Uma perícia inicial, feita em primeira instância no TJDFT, não apontou a causa da colisão do carro com o ciclista. Em segunda instância, o TJDFT confirmou a condenação do motorista com base em outro laudo, realizado a pedido da desembargadora, que apontava excesso de velocidade como causa determinante do acidente.

O voto do ministro Reynaldo Soares da Fonseca foi seguido pelos colegas da Quinta Turma. O magistrado entendeu que, de acordo com o Código de Processo Penal, a desembargadora poderia requerer diligências no processo, mas “estas devem ser meramente supletivas, sem extrapolar o âmbito das provas já produzidas”. Para Fonseca, o laudo de iniciativa da desembargadora do TJDFT acabou sendo a prova principal, e não complementar.

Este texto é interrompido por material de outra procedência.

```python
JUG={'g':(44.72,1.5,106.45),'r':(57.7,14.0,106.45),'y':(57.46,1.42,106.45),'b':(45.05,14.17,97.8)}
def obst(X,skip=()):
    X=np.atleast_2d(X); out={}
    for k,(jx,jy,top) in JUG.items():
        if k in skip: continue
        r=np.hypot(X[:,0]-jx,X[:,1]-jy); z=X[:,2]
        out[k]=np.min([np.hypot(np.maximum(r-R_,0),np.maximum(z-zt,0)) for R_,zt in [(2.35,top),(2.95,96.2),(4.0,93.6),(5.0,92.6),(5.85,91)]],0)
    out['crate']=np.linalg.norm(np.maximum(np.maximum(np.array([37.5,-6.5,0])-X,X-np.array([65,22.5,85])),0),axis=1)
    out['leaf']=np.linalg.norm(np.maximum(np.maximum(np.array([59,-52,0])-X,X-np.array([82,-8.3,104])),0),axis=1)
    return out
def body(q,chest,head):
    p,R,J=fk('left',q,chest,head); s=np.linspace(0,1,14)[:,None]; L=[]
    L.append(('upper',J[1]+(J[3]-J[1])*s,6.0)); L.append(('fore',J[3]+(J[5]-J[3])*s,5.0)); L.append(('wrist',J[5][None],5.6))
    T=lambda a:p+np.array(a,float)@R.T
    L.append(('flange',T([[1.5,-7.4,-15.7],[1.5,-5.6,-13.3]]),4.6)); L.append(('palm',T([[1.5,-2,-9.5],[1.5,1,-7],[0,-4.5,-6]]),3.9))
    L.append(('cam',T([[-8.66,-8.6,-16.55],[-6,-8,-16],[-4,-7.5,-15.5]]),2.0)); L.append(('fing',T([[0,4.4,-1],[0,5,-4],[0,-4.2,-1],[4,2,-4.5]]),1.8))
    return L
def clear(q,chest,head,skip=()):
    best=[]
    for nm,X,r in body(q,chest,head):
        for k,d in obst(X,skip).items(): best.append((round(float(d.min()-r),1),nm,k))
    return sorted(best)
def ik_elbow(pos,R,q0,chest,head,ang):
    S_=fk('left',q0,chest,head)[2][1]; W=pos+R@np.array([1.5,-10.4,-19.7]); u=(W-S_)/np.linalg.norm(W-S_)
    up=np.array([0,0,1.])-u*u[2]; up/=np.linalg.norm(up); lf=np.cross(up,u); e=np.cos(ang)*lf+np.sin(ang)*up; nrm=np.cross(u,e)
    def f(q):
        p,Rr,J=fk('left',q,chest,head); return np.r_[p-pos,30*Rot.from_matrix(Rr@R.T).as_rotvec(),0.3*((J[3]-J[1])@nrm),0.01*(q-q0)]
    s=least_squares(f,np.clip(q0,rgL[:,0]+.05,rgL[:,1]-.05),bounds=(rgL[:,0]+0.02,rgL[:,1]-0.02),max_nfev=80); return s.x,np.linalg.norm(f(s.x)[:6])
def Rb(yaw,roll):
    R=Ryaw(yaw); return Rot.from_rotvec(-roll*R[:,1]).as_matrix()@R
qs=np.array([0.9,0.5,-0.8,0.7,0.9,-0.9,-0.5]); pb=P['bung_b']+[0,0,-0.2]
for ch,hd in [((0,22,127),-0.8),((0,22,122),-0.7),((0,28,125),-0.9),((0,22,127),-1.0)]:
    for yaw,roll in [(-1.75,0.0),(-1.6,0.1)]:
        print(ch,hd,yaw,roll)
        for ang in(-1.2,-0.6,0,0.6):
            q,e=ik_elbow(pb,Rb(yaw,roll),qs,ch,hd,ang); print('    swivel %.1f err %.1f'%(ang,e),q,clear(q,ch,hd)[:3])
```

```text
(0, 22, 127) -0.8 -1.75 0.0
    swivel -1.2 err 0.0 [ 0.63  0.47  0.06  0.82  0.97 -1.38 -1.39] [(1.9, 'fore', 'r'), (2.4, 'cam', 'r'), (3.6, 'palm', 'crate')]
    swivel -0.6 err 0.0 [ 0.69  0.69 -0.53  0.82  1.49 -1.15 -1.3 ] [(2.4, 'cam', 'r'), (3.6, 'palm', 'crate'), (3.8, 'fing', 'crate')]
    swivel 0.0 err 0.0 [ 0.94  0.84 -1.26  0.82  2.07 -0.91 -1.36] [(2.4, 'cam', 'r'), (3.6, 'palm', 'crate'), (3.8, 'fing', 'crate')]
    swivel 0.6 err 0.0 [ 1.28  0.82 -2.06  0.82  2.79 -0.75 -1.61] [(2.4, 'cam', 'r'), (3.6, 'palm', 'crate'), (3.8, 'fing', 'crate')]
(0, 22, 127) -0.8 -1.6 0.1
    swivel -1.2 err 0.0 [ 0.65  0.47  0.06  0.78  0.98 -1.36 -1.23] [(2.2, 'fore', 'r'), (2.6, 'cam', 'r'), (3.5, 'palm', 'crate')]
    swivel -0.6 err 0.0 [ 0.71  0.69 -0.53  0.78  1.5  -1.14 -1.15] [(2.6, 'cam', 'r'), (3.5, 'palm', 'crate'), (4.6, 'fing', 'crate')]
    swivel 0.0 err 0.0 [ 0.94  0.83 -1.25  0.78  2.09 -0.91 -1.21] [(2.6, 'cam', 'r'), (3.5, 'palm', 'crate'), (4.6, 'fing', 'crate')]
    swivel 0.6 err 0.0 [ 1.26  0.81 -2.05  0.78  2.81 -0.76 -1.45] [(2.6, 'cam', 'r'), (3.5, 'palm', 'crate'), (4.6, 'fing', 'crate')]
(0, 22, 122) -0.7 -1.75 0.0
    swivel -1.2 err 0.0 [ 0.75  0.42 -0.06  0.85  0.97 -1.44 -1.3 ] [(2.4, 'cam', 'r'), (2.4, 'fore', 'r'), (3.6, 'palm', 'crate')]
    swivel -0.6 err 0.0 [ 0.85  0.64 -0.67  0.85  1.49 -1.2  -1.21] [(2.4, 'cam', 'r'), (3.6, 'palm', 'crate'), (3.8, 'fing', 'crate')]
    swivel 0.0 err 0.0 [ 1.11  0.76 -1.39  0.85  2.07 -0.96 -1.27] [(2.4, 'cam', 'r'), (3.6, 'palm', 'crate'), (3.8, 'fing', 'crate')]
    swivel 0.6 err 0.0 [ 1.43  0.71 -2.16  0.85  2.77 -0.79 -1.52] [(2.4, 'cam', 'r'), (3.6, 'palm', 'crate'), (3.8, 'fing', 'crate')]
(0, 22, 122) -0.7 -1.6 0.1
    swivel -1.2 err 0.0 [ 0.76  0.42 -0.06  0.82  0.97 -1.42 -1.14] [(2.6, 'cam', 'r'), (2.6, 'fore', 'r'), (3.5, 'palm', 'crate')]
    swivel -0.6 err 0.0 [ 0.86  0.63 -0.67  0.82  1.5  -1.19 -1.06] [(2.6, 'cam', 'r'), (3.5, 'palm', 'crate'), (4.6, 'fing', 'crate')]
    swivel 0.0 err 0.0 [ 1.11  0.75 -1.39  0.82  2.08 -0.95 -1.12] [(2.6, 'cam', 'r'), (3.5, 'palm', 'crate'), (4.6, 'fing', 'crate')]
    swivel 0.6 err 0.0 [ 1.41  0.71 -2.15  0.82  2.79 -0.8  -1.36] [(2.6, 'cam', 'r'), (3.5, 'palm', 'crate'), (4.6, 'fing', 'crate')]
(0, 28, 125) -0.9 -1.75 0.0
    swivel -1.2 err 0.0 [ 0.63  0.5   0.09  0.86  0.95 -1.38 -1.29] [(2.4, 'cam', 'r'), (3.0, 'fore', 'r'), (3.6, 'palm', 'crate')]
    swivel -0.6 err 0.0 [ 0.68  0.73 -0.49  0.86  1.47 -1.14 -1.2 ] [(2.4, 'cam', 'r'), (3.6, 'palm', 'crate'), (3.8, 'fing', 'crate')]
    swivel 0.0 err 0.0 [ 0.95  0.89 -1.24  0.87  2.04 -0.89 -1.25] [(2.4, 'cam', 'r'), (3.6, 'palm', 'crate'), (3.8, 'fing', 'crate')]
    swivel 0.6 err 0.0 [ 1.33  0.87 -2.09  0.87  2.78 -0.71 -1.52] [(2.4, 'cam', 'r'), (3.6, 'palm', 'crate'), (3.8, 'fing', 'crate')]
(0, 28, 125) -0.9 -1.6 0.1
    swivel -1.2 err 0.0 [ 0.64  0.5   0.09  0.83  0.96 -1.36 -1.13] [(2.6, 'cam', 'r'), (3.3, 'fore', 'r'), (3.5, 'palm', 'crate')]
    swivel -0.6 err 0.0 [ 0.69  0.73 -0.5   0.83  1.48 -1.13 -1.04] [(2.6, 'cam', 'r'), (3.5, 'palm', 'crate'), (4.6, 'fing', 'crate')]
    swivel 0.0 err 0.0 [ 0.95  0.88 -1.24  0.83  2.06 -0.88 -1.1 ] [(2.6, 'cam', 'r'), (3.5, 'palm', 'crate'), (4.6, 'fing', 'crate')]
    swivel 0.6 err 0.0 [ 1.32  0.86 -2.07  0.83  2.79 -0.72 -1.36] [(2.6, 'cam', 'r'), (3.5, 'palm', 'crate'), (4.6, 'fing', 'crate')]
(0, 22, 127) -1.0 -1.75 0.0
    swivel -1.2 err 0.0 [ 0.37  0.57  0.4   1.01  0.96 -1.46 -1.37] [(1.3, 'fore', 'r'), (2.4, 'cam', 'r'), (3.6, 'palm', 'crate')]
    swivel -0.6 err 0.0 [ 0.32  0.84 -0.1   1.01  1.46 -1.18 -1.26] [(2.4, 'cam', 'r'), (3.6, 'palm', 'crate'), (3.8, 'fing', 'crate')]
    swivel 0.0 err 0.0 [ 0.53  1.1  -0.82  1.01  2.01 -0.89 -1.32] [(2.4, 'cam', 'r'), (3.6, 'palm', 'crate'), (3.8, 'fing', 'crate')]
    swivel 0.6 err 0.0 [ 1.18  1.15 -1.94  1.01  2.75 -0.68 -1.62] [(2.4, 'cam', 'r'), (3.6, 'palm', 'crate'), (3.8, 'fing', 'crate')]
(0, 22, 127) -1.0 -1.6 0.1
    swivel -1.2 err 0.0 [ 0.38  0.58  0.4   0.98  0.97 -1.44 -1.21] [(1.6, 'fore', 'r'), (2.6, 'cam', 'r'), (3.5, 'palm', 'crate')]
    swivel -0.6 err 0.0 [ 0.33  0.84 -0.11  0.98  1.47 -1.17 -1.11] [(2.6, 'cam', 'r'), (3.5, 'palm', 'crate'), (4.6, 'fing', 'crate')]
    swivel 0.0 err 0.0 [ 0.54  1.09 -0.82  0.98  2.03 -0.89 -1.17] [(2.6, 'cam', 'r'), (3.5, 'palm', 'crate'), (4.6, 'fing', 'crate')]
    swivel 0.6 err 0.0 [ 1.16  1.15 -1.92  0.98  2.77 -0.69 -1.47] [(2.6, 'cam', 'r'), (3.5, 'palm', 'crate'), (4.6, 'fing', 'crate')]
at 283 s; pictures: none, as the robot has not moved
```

“Ademais, constata-se o efetivo prejuízo gerado à defesa, uma vez que a condenação foi confirmada com fundamento na mencionada prova”, disse o magistrado. A partir da anulação no STJ, o caso deve voltar à segunda instância do TJDFT para novo julgamento.

Advogado do motorista, Cleber Lopes explicou à coluna que, como a condenação em primeira instância ocorreu em 2018, ou seja, há mais de quatro anos, a sentença prescreveu. Assim, o réu não terá de cumprir a pena de 2 anos de detenção aplicada pela 8ª Vara Criminal de Brasília e não caberia mais recurso, por causa da prescrição.

O outro lado

Mãe de Raul Aragão, Renata Aragão, 62 anos, disse ao Metrópoles que está decepcionada com o Judiciário: “Foi uma surpresa muito inesperada e desagradável. Uma perda muito grande para a sociedade e para as vítimas de trânsito”. Ela afirmou que não pretende insistir em um recurso porque acredita ser “muito difícil de conseguir reverter” a decisão do STJ.